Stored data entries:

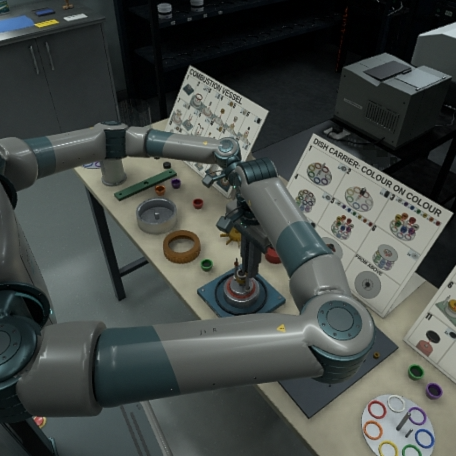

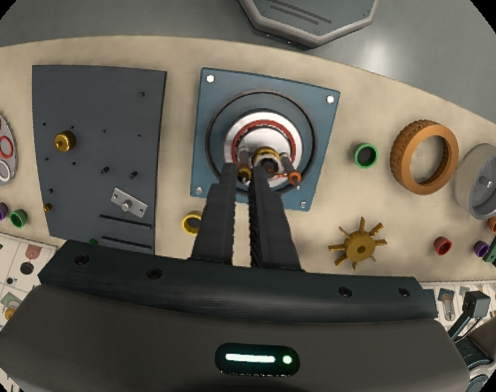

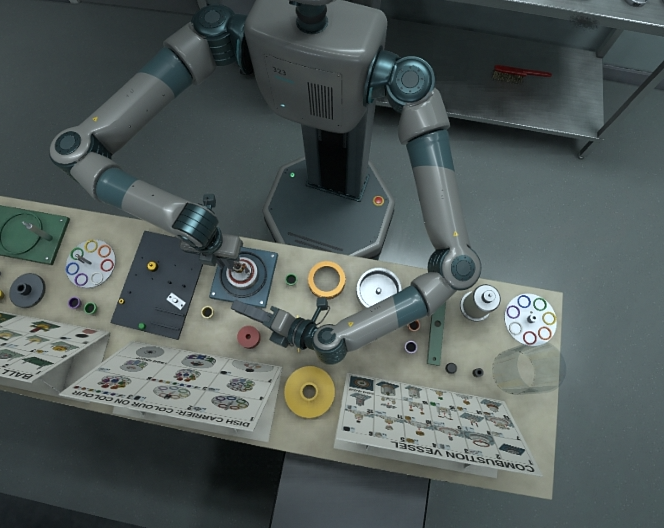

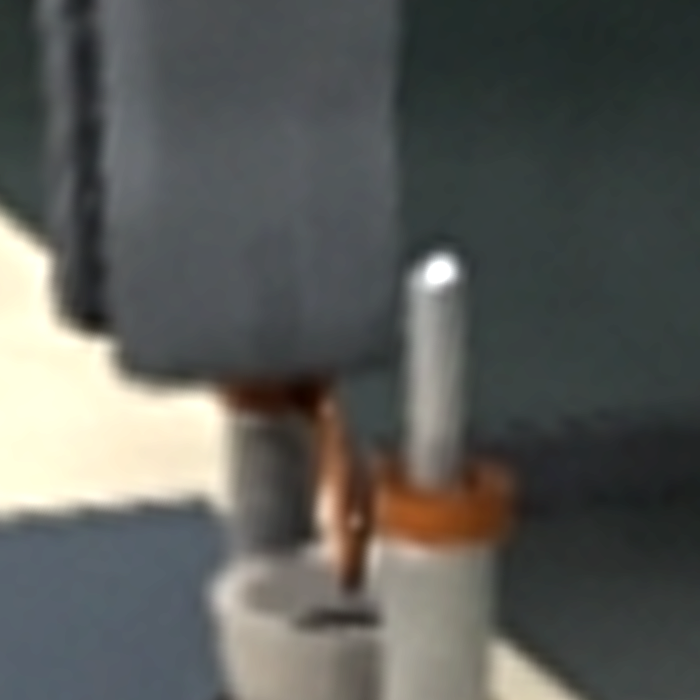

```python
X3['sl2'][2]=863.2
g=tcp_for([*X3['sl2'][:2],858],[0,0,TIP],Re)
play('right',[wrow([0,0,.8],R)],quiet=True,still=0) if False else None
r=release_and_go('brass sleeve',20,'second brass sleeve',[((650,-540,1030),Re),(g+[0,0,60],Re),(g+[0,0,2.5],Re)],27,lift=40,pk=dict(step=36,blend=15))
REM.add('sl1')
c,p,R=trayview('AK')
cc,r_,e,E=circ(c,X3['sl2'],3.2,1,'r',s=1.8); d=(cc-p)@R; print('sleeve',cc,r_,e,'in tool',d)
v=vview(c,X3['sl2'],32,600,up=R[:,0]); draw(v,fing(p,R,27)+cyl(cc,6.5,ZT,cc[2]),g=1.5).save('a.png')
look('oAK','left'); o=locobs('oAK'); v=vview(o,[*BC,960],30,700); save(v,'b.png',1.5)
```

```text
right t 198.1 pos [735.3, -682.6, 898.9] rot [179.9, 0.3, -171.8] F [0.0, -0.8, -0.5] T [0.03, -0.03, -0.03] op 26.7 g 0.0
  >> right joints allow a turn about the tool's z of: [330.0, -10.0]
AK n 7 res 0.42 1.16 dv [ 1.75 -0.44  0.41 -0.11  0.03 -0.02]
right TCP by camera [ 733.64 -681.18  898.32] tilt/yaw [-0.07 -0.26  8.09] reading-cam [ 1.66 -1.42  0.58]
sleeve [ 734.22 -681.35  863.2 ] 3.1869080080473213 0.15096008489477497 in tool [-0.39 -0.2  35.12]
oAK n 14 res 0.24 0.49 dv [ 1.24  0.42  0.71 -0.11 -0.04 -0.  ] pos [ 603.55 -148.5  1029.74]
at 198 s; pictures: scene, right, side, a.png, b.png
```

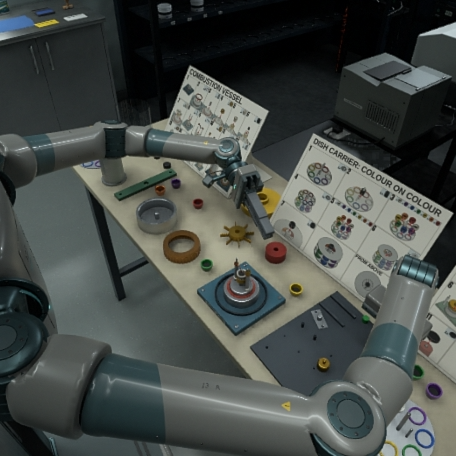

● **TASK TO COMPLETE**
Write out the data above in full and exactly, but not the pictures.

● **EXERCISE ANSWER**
```python
X3['sl2'][2]=863.2
g=tcp_for([*X3['sl2'][:2],858],[0,0,TIP],Re)
play('right',[wrow([0,0,.8],R)],quiet=True,still=0) if False else None
r=release_and_go('brass sleeve',20,'second brass sleeve',[((650,-540,1030),Re),(g+[0,0,60],Re),(g+[0,0,2.5],Re)],27,lift=40,pk=dict(step=36,blend=15))
REM.add('sl1')
c,p,R=trayview('AK')
cc,r_,e,E=circ(c,X3['sl2'],3.2,1,'r',s=1.8); d=(cc-p)@R; print('sleeve',cc,r_,e,'in tool',d)
v=vview(c,X3['sl2'],32,600,up=R[:,0]); draw(v,fing(p,R,27)+cyl(cc,6.5,ZT,cc[2]),g=1.5).save('a.png')
look('oAK','left'); o=locobs('oAK'); v=vview(o,[*BC,960],30,700); save(v,'b.png',1.5)
```

```text
right t 198.1 pos [735.3, -682.6, 898.9] rot [179.9, 0.3, -171.8] F [0.0, -0.8, -0.5] T [0.03, -0.03, -0.03] op 26.7 g 0.0
  >> right joints allow a turn about the tool's z of: [330.0, -10.0]
AK n 7 res 0.42 1.16 dv [ 1.75 -0.44  0.41 -0.11  0.03 -0.02]
right TCP by camera [ 733.64 -681.18  898.32] tilt/yaw [-0.07 -0.26  8.09] reading-cam [ 1.66 -1.42  0.58]
sleeve [ 734.22 -681.35  863.2 ] 3.1869080080473213 0.15096008489477497 in tool [-0.39 -0.2  35.12]
oAK n 14 res 0.24 0.49 dv [ 1.24  0.42  0.71 -0.11 -0.04 -0.  ] pos [ 603.55 -148.5  1029.74]
at 198 s; pictures: scene, right, side, a.png, b.png
```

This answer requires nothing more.